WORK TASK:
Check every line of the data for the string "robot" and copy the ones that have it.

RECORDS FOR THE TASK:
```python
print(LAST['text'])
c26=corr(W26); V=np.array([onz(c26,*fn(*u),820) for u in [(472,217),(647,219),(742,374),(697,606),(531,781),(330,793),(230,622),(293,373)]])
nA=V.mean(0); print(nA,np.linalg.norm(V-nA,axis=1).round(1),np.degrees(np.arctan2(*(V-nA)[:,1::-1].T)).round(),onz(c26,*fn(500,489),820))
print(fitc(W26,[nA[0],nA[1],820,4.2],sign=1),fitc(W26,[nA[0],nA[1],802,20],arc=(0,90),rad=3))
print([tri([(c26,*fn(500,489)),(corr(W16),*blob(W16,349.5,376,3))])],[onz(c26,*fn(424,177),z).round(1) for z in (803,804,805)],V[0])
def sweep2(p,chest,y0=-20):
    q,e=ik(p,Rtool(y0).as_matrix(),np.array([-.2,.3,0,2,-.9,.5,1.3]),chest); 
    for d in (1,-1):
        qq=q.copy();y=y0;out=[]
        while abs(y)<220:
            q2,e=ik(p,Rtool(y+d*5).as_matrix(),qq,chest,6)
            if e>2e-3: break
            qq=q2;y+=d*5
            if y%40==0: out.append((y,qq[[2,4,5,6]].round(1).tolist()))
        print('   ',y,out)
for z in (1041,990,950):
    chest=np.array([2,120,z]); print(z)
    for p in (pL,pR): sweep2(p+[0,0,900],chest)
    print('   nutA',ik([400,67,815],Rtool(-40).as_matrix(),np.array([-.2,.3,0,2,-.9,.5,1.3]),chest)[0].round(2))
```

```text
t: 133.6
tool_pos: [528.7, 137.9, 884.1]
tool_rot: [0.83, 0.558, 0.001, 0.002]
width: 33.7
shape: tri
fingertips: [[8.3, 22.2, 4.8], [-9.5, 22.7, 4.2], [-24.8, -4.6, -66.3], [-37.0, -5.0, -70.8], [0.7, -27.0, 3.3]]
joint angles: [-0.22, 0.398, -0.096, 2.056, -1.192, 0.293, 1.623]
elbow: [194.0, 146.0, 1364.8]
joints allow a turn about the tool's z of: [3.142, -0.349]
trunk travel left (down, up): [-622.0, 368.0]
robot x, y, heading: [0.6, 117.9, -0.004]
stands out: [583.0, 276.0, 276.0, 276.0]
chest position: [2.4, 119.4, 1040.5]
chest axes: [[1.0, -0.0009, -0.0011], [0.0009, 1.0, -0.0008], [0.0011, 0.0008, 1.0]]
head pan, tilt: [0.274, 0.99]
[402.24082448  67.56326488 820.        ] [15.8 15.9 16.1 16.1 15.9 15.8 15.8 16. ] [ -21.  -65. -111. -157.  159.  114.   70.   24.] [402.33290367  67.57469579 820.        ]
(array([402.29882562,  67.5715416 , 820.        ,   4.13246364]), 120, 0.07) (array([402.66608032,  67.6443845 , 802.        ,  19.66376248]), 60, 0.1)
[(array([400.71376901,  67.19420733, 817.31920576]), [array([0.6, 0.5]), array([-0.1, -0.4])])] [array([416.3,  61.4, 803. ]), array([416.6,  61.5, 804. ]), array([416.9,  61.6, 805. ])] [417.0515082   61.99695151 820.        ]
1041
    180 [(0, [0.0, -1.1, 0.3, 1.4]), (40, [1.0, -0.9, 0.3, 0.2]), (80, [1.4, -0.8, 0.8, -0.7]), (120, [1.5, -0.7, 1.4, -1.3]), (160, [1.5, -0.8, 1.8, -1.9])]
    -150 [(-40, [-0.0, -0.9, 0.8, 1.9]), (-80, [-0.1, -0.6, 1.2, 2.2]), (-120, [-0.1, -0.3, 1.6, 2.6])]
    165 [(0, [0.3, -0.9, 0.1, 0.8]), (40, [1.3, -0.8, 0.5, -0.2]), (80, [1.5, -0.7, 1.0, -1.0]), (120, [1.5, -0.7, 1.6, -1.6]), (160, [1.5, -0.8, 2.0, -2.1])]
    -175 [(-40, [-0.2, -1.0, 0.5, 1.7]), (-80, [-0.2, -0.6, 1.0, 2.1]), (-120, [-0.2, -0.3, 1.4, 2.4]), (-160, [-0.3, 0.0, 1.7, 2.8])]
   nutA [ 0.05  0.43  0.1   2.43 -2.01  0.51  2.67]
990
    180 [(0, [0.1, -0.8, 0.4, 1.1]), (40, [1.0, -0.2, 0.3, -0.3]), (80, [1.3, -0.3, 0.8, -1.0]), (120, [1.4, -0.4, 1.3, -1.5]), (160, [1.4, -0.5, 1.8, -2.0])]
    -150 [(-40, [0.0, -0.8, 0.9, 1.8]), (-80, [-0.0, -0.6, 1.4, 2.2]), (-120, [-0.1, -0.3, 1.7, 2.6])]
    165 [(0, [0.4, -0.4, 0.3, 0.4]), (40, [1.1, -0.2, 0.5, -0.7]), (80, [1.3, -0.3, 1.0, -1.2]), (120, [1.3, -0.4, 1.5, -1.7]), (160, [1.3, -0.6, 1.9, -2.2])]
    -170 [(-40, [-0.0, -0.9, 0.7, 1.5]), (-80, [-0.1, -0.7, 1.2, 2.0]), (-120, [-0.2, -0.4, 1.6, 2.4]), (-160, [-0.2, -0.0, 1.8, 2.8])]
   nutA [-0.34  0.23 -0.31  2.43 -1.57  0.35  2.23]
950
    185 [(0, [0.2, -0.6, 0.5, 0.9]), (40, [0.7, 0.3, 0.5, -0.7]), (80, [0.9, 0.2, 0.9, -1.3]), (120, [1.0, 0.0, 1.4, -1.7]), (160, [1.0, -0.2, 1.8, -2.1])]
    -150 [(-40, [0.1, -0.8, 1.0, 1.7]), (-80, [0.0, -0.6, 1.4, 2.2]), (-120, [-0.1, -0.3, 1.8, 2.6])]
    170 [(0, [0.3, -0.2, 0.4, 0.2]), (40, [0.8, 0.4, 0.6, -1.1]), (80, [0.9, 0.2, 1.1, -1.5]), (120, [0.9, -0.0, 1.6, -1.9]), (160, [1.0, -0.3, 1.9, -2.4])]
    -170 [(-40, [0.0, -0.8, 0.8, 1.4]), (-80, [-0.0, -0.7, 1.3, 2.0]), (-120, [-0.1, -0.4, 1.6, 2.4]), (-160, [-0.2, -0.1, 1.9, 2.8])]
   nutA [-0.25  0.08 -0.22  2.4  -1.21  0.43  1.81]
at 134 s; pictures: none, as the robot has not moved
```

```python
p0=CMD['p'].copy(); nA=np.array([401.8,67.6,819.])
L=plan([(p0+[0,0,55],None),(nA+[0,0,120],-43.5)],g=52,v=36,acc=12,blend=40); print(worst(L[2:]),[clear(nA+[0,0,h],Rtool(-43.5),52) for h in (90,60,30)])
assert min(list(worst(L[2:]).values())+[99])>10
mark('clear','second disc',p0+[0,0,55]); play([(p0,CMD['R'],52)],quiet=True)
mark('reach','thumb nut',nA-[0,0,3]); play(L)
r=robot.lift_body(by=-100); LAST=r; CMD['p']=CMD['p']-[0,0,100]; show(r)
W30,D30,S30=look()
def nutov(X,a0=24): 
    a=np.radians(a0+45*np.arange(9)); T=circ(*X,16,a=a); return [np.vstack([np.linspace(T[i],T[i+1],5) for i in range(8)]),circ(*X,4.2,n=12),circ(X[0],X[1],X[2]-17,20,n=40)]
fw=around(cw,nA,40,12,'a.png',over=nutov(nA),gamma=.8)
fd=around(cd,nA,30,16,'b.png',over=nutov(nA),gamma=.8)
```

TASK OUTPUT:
robot x, y, heading: [0.6, 117.9, -0.004]
at 134 s; pictures: none, as the robot has not moved
r=robot.lift_body(by=-100); LAST=r; CMD['p']=CMD['p']-[0,0,100]; show(r)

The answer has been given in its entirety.